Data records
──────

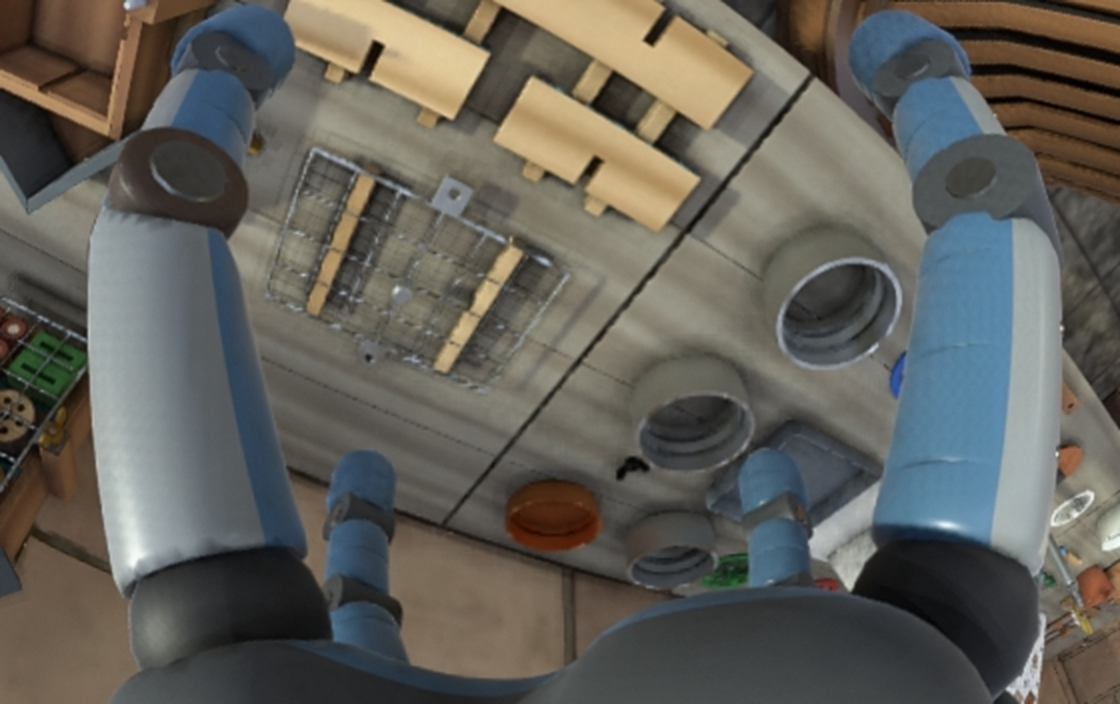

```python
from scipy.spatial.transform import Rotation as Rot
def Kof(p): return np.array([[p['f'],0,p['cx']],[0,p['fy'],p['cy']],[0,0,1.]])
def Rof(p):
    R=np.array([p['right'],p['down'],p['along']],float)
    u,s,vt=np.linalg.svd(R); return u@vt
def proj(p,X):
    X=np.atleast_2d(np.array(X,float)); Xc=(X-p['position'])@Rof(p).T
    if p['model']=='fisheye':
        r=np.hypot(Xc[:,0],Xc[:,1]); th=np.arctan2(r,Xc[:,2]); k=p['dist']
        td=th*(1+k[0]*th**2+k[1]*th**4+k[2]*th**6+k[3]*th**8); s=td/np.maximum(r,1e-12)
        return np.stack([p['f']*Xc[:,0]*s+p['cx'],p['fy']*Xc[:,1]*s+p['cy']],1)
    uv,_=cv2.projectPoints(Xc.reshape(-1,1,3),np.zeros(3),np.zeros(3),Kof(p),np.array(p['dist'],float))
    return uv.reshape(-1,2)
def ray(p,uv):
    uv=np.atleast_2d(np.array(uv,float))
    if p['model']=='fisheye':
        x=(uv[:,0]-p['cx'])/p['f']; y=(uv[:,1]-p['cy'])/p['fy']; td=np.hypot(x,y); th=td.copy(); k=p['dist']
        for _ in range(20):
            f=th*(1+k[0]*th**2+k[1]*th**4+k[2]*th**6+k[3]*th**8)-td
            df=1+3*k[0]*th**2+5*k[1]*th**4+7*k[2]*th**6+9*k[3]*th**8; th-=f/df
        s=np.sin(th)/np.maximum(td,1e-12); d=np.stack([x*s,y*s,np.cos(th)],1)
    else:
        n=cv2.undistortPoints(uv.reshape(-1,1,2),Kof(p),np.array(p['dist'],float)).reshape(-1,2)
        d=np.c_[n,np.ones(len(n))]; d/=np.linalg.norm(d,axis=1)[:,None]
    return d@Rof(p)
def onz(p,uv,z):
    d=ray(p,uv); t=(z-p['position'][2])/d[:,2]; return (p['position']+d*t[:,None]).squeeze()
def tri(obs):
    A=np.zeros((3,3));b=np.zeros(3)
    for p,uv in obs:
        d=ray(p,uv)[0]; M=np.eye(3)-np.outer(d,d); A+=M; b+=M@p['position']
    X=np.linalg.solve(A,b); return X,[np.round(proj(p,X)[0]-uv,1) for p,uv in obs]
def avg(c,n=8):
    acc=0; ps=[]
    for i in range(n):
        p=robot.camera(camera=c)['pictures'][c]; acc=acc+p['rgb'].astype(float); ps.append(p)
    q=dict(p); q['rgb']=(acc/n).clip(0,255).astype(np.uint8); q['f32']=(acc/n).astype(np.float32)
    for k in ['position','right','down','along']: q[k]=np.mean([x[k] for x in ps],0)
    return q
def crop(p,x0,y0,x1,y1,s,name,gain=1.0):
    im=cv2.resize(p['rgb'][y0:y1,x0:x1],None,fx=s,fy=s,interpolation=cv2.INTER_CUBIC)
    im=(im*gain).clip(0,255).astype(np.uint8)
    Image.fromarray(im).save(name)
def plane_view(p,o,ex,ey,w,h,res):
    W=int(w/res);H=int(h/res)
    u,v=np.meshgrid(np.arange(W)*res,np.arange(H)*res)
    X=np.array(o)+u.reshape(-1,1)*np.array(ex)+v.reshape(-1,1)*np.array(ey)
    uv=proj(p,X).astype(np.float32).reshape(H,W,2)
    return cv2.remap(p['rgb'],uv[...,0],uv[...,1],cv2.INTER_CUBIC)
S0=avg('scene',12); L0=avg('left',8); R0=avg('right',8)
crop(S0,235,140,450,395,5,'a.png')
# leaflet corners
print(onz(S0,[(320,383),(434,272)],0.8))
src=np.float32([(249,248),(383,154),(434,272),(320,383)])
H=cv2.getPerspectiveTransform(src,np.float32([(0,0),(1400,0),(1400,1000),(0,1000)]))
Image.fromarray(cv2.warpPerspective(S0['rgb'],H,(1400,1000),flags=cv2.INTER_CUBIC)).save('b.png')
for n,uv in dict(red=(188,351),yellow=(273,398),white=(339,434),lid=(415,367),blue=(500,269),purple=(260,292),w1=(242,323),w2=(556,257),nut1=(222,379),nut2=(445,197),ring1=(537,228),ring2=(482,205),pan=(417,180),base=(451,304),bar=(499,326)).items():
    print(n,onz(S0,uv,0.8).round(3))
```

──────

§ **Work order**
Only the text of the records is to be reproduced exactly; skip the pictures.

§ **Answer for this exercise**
```python
from scipy.spatial.transform import Rotation as Rot
def Kof(p): return np.array([[p['f'],0,p['cx']],[0,p['fy'],p['cy']],[0,0,1.]])
def Rof(p):
    R=np.array([p['right'],p['down'],p['along']],float)
    u,s,vt=np.linalg.svd(R); return u@vt
def proj(p,X):
    X=np.atleast_2d(np.array(X,float)); Xc=(X-p['position'])@Rof(p).T
    if p['model']=='fisheye':
        r=np.hypot(Xc[:,0],Xc[:,1]); th=np.arctan2(r,Xc[:,2]); k=p['dist']
        td=th*(1+k[0]*th**2+k[1]*th**4+k[2]*th**6+k[3]*th**8); s=td/np.maximum(r,1e-12)
        return np.stack([p['f']*Xc[:,0]*s+p['cx'],p['fy']*Xc[:,1]*s+p['cy']],1)
    uv,_=cv2.projectPoints(Xc.reshape(-1,1,3),np.zeros(3),np.zeros(3),Kof(p),np.array(p['dist'],float))
    return uv.reshape(-1,2)
def ray(p,uv):
    uv=np.atleast_2d(np.array(uv,float))
    if p['model']=='fisheye':
        x=(uv[:,0]-p['cx'])/p['f']; y=(uv[:,1]-p['cy'])/p['fy']; td=np.hypot(x,y); th=td.copy(); k=p['dist']
        for _ in range(20):
            f=th*(1+k[0]*th**2+k[1]*th**4+k[2]*th**6+k[3]*th**8)-td
            df=1+3*k[0]*th**2+5*k[1]*th**4+7*k[2]*th**6+9*k[3]*th**8; th-=f/df
        s=np.sin(th)/np.maximum(td,1e-12); d=np.stack([x*s,y*s,np.cos(th)],1)
    else:
        n=cv2.undistortPoints(uv.reshape(-1,1,2),Kof(p),np.array(p['dist'],float)).reshape(-1,2)
        d=np.c_[n,np.ones(len(n))]; d/=np.linalg.norm(d,axis=1)[:,None]
    return d@Rof(p)
def onz(p,uv,z):
    d=ray(p,uv); t=(z-p['position'][2])/d[:,2]; return (p['position']+d*t[:,None]).squeeze()
def tri(obs):
    A=np.zeros((3,3));b=np.zeros(3)
    for p,uv in obs:
        d=ray(p,uv)[0]; M=np.eye(3)-np.outer(d,d); A+=M; b+=M@p['position']
    X=np.linalg.solve(A,b); return X,[np.round(proj(p,X)[0]-uv,1) for p,uv in obs]
def avg(c,n=8):
    acc=0; ps=[]
    for i in range(n):
        p=robot.camera(camera=c)['pictures'][c]; acc=acc+p['rgb'].astype(float); ps.append(p)
    q=dict(p); q['rgb']=(acc/n).clip(0,255).astype(np.uint8); q['f32']=(acc/n).astype(np.float32)
    for k in ['position','right','down','along']: q[k]=np.mean([x[k] for x in ps],0)
    return q
def crop(p,x0,y0,x1,y1,s,name,gain=1.0):
    im=cv2.resize(p['rgb'][y0:y1,x0:x1],None,fx=s,fy=s,interpolation=cv2.INTER_CUBIC)
    im=(im*gain).clip(0,255).astype(np.uint8)
    Image.fromarray(im).save(name)
def plane_view(p,o,ex,ey,w,h,res):
    W=int(w/res);H=int(h/res)
    u,v=np.meshgrid(np.arange(W)*res,np.arange(H)*res)
    X=np.array(o)+u.reshape(-1,1)*np.array(ex)+v.reshape(-1,1)*np.array(ey)
    uv=proj(p,X).astype(np.float32).reshape(H,W,2)
    return cv2.remap(p['rgb'],uv[...,0],uv[...,1],cv2.INTER_CUBIC)
S0=avg('scene',12); L0=avg('left',8); R0=avg('right',8)
crop(S0,235,140,450,395,5,'a.png')
# leaflet corners
print(onz(S0,[(320,383),(434,272)],0.8))
src=np.float32([(249,248),(383,154),(434,272),(320,383)])
H=cv2.getPerspectiveTransform(src,np.float32([(0,0),(1400,0),(1400,1000),(0,1000)]))
Image.fromarray(cv2.warpPerspective(S0['rgb'],H,(1400,1000),flags=cv2.INTER_CUBIC)).save('b.png')
for n,uv in dict(red=(188,351),yellow=(273,398),white=(339,434),lid=(415,367),blue=(500,269),purple=(260,292),w1=(242,323),w2=(556,257),nut1=(222,379),nut2=(445,197),ring1=(537,228),ring2=(482,205),pan=(417,180),base=(451,304),bar=(499,326)).items():
    print(n,onz(S0,uv,0.8).round(3))
```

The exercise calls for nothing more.